Seb gathered up his things and jammed them inside his rucksack, managing to lose his hat in the process, which slipped down the back of the bench. He was too tense to regroup his wits but restrained himself from breaking into a run. Instead, he followed the serpentine path into Round-ham Gardens, the beauty spot on the headland.
And that was the first time that he didn’t linger to admire the blue expanse of the bay. Distant Torquay was ever a mosaic of white buildings, built over the hills and cliffs, an instant dreamy transport into the Mediterranean. But to hell with the view. Hurrying through a row of pines, their long trunks curved and harrowed for years by the wind, Seb made haste towards Paignton harbour.
Even if the man had been intent on engaging with him, scaling the cliff-side paths behind Seb would have been an impossible feat in the time it had taken Seb to get this far, but he still repeatedly glanced over his shoulder to make sure that he wasn’t being followed.
Hatless and harried, as he moved out of the cliff-side gardens, his mind cast about for an explanation for the irrational sensation. He feared an early onset of dementia, and the worst kind of end that he had imagined for himself. Secondary terrors skimmed over schizophrenia and other hallucination-prone disorders of the mind.
Or had he actually seen a man standing in the water? The same man twice?

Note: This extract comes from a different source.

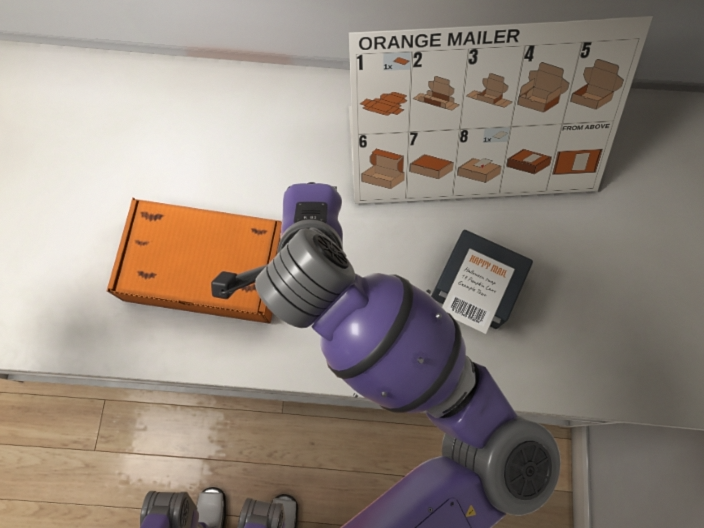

He was shaken enough to consider that there was something unnatural about the figure. Perhaps the impossible had been achieved during that strange possession of his mind upon the cliffs; he was even close to believing in the presence of the supernormal. The very subject that had made his name as a writer for so many years. The paranormal had allowed him to become that rarest of writers too: one with a good living. But, regarding the numinous, though he had curiosity and fascination in abundance, he had no faith. Uncharacteristically eager to immerse himself into a crowd, he ran from Paignton harbour to a place he rarely went: the Esplanade.